3. Influence of particle shape on the fraction of magnetic absorption

We are interested in the relative role of magnetic absorption produced by anisotropy in non-spherical particles. Figures 2(d)–2(i) shows the relative magnetic contribution in ellipsoids, disks, and rings obtained from boundary-element-method (BEM) electromagnetic simulations [31]. The polarizabilities are obtained from the numerically calculated scattering matrix using Eq. (1). We normalize the magnetic absorption to the sum of electric and magnetic absorptions for polarization directions as driven by incident plane-wave light (see insets). The absorption cross-section takes large values exceeding the particle geometrical cross-section around the plasmonic resonances in the vis-NIR (Figs. 2(a)–2(c)). At longer wavelengths, absorption shows a monotonic decrease. Simultaneously, the relative contribution of magnetic absorption takes over as the wavelength increases. These trends are the same as in spheres, but anisotropy produces two important effects: (i) it displaces the Mie dipole-plasmon resonance to the red with respect to the sphere; and (ii) it strongly modifies the relative contribution of magnetic absorption. As a rule, magnetic absorption increases with respect to its relative value in spheres when the electric field is directed along a narrower direction of the particle. For example, in elongated ellipsoids with incidence along a direction normal to the symmetry axis, magnetic absorption is strongly suppressed when the electric field is along that axis (Fig. 2(d)), which indicates the presence of strong electric polarization along the long direction of the particle (Fig. 2(a)).
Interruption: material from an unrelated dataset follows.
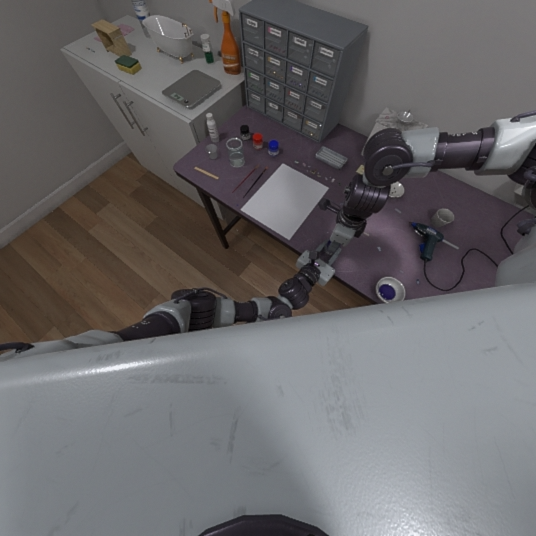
In contrast, when the electric field is across the symmetry axis (Fig. 2(g) and Fig. 5(a-bottom)), the magnetic field creates strong currents circling the ellipsoid, which increase the relative contribution of magnetic absorption. Interestingly, when thinning a sphere to produce an elongated ellipsoid, magnetic absorption is first increasing under these illumination conditions and eventually decreases below the level of spheres (see appendix). Similar conclusions can be extracted for disks and rings.

 

Fig. 2 Spectral dependence of the magnetic contribution to absorption for gold particles of different shape and aspect ratio: (a,d,g) ellipsoids, (b,e,h) rounded disks, and (c,f,i) rings. (a)–(c) Absorption cross-section for two different orientations of the incident electric and magnetic fields relative to the particle symmetry axis (see insets in (a)) and different particle sizes (see upper insets). (d)–(i) Fraction of magnetic losses. Solid curves in (d)–(i) are obtained using a Drude permittivity for gold, while the rest of calculations use tabulated optical data [27]. Parallel and perpendicular orientations in the polarization components are referred to the direction of k.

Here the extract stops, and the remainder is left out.